Oxford, starting from a far lower 64% or so because useless taking into account that decrease.
So its a specific problem for ONE vaccine - the others can cope for now well enough.
The problem is the UK is basing almost its entire response on the Oxford/AZ.
It certainly doesnt mean *less* lethality which is what you claimed repeatedly. It could be positive, negative or neutral.
I should not have to teach you this: Of course the prevailing pressure is lower lethality, since dead hosts are in the equivalent of a permanent lockdown, they certainly can't go about infecting others
No. You miss the key part.
With SARs2, the infectious period is relatively small, typically a week on average at most.
People on average take 3-4 weeks to die. They're not infectious for the last 3-4 weeks.
So selection wise its irrelevant. Once a host is no longer infectious theres no selection pressure there at all. You can discard it, throw it in the bin. It has no effect.
A virus has a benefit increasing the time an individual is infectious but after that it really doesnt matter what happens.
If changes to increase infection end up doing more long term harm after that period it doesnt matter - its still a benefit.
Of course every disease in history does spend its time attempting to get more and more transmissible.
It doesnt "attempt" to do anything and theres a natural limit which is R0.
They dont trend to anything, they're kept in equilibrium.

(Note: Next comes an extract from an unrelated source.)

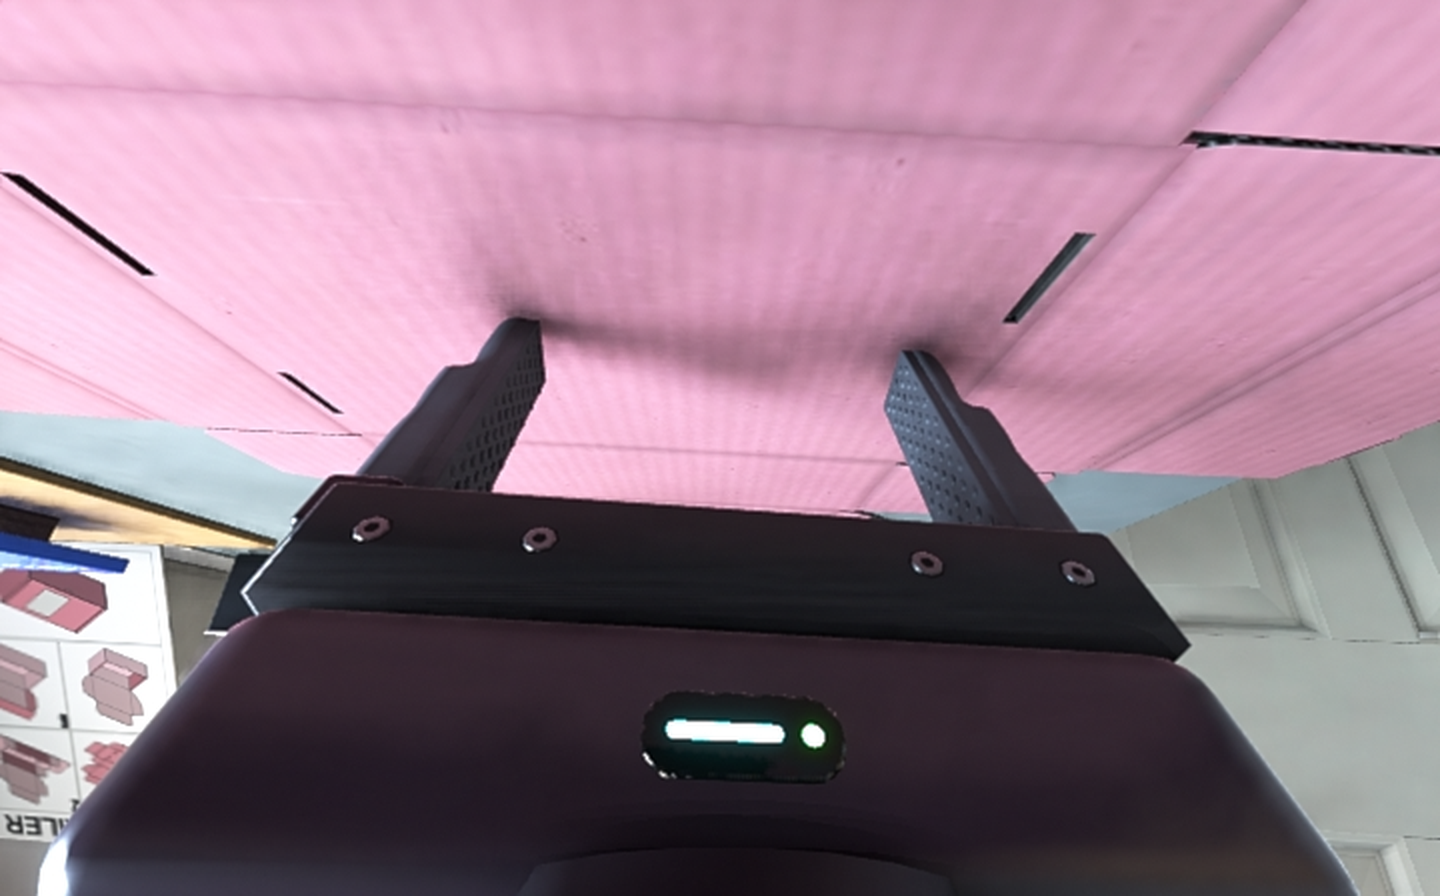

Increased transmission doesnt always yield an advantage either. Its energetically more demanding. It might mean more errors. It might be outcompeted by more benign,stable strains.
Lockdowns create selection pressure where only variants more capable of spreading with a thinner pool of hosts can spread.
If that pressure is removed, whatever adaptations MIGHT prove detrimental and come at a cost elsewhere meaning those variants are new replaced.
But that isn't always the case, some have no downside so wont go away.
Lethality is not entwined at all with transmission.
Its transmission window - once thats over the host has no further use.
If extending the transmission window does more damage to the host after that event it doenst matter. A dead host that hasnt been transmitting the virus for weeks provides no evolutionary benefit or detriment at all.
Although viruses often trend to less lethal (this is also due to cross immunity etc) it isnt always the case.
Vaccine induced Polio is a good example where a benign, not very transmissible, non-lethal virus becomes more transmissible and deadly.